On Aug 26, 2009, at 6:26 AM, Ben Laurie wrote:

On Mon, Aug 10, 2009 at 6:35 PM, Peter Gutmann<pgut...@cs.auckland.ac.nz > wrote:
More generally, I can't see that implementing client-side certs gives you much of anything in return for the massive amount of effort required because the problem is a lack of server auth, not of client auth. If I'm a phisher then I set up my bogus web site, get the user's certificate-based client auth message, throw it away, and report successful auth to the client. The browser then displays some sort of indicator that the high-security certificate auth was successful, and the user can feel more confident than usual in entering their credit card details. All you're doing is building even more substrate
for phishing attacks.

Without simultaneous mutual auth, which -SRP/-PSK provide but PKI doesn't, you're not getting any improvement, and potentially just making things worse
by giving users a false sense of security.

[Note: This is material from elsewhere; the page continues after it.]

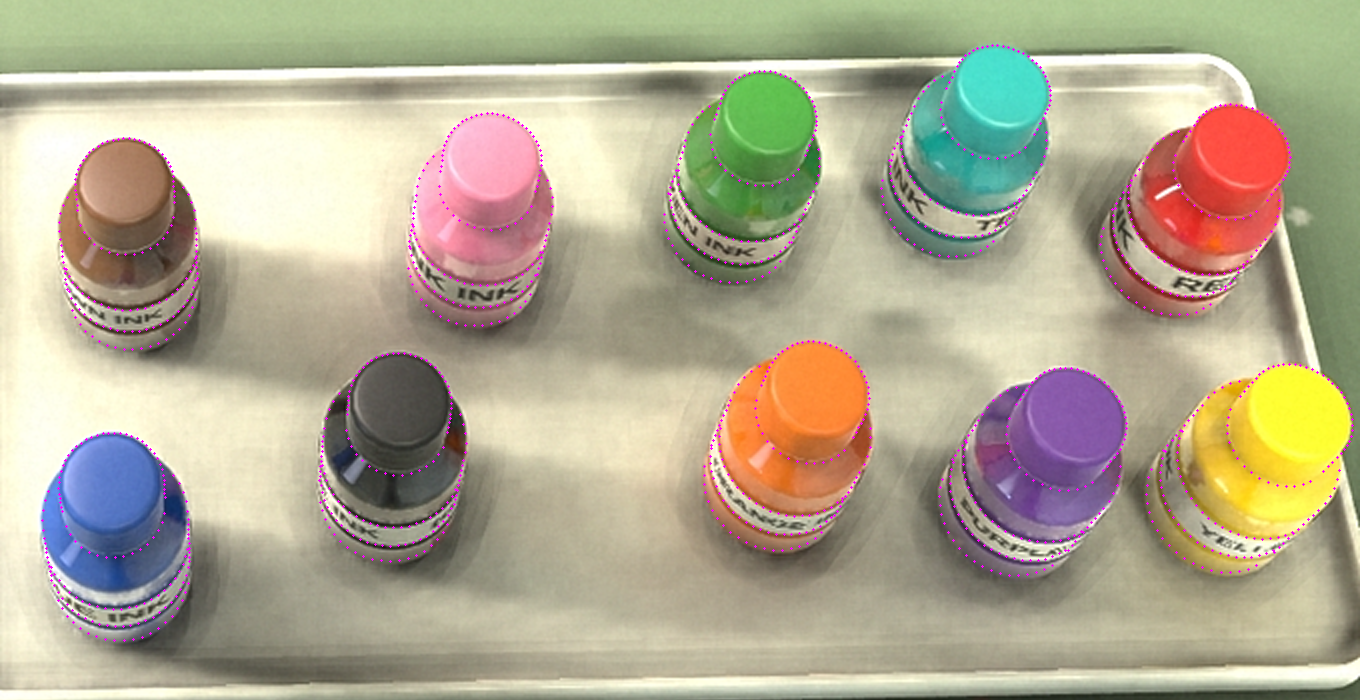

I certainly agree that if the problem you are trying to solve is
server authentication, then client certs don't get you very far. I
find it hard to feel very surprised by this conclusion.

If the problem you are trying to solve is client authentication then
client certs have some obvious value.

That said, I do tend to agree that mutual auth is also a good avenue
to pursue, and the UI you describe fits right in with Chrome's UI in
other areas. Perhaps I'll give it a try.

This returns us to the previously-unsolved UI problem: how -- with today's users, and with something more or less like today's browsers since that's what today's users know -- can a spoof-proof password prompt be presented?